We did have some limitations. It has been proposed that the generation of reactive oxygen species and the resulting oxidative stress could potentially play a role in cardioprotective mechanisms associated with CUR; However, the precise pathways involved remain to be elucidated. Initially, only western blot assays were employed in the examination of the signaling pathways to assess the expression levels of N1ICD and Hes1 proteins. And we have not performed experiments to determine the mRNA level of N1ICD. Besides, there is a lack of in vivo experiments to justify the entire study.

In summary, we demonstrated that activation of the Notch1 signaling pathway protects cardiomyocytes by enhancing cell viability, reducing ROS formation, and inhibiting apoptosis.
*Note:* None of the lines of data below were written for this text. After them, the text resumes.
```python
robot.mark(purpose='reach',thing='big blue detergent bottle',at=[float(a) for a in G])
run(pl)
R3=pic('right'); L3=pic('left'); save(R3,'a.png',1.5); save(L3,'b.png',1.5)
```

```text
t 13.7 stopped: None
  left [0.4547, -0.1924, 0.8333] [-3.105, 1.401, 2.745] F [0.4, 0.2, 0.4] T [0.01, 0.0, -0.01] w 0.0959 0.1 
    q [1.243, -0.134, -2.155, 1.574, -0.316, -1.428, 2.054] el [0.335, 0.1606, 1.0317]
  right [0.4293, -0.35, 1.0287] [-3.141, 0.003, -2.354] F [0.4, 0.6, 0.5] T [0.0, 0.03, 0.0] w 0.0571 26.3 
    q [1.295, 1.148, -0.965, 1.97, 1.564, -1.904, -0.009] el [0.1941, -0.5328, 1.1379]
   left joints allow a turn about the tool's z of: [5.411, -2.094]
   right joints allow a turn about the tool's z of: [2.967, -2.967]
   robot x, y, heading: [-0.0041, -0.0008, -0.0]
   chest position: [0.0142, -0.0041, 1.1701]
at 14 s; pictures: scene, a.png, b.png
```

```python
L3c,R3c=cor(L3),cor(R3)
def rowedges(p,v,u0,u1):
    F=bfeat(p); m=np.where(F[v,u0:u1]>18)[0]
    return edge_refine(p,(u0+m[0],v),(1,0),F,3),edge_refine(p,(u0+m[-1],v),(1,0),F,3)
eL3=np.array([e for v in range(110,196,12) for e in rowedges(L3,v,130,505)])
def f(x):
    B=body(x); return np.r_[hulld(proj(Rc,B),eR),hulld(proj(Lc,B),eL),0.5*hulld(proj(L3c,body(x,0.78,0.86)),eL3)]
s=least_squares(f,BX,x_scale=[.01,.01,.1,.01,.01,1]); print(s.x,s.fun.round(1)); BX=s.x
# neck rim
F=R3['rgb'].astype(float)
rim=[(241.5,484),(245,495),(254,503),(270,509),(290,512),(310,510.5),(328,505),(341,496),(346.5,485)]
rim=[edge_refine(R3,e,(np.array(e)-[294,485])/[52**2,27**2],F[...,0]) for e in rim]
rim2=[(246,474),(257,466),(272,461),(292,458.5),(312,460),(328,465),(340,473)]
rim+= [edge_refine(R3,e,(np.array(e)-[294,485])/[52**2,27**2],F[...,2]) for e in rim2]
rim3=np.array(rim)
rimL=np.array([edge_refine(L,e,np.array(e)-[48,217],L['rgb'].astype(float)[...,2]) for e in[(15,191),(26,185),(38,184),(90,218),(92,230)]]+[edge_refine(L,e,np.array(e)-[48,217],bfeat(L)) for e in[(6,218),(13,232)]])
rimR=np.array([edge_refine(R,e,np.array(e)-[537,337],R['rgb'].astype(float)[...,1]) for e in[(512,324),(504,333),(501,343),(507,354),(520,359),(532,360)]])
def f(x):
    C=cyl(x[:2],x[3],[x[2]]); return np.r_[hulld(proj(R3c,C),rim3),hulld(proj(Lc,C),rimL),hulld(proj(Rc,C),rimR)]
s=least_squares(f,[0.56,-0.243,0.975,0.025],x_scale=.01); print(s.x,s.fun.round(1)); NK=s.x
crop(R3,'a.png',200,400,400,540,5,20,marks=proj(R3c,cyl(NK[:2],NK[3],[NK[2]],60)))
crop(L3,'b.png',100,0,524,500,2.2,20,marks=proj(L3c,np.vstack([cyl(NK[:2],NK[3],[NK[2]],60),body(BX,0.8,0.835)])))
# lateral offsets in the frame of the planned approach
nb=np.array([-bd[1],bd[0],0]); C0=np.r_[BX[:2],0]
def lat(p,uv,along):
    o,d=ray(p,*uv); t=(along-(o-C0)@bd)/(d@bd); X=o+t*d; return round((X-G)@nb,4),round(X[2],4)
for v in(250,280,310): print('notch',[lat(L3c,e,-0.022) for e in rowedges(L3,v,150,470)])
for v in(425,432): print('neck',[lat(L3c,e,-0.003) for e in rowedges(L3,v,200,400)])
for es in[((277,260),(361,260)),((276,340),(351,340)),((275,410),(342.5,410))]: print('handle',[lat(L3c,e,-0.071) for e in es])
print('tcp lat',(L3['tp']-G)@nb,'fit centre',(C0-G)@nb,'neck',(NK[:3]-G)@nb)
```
In addition, the most pronounced DAPT-sensitive effects included a significant reduction in cardiomyocyte survival and an increase in apoptosis, both of which led to the abolition of most cardioprotective effects. However, the activity of antioxidant enzymes such as superoxide dismutase (SOD), heme oxygenase-1 (HO-1), NADPH, and glutathione peroxidase (GSH-Px) helped mitigate the damage to cardiomyocytes caused by DAPT. The findings show that pretreating with CUR can enhance the levels of Notch1 and Hes1 proteins, which implies that CUR has a protective role against damage induced by high glucose (HG).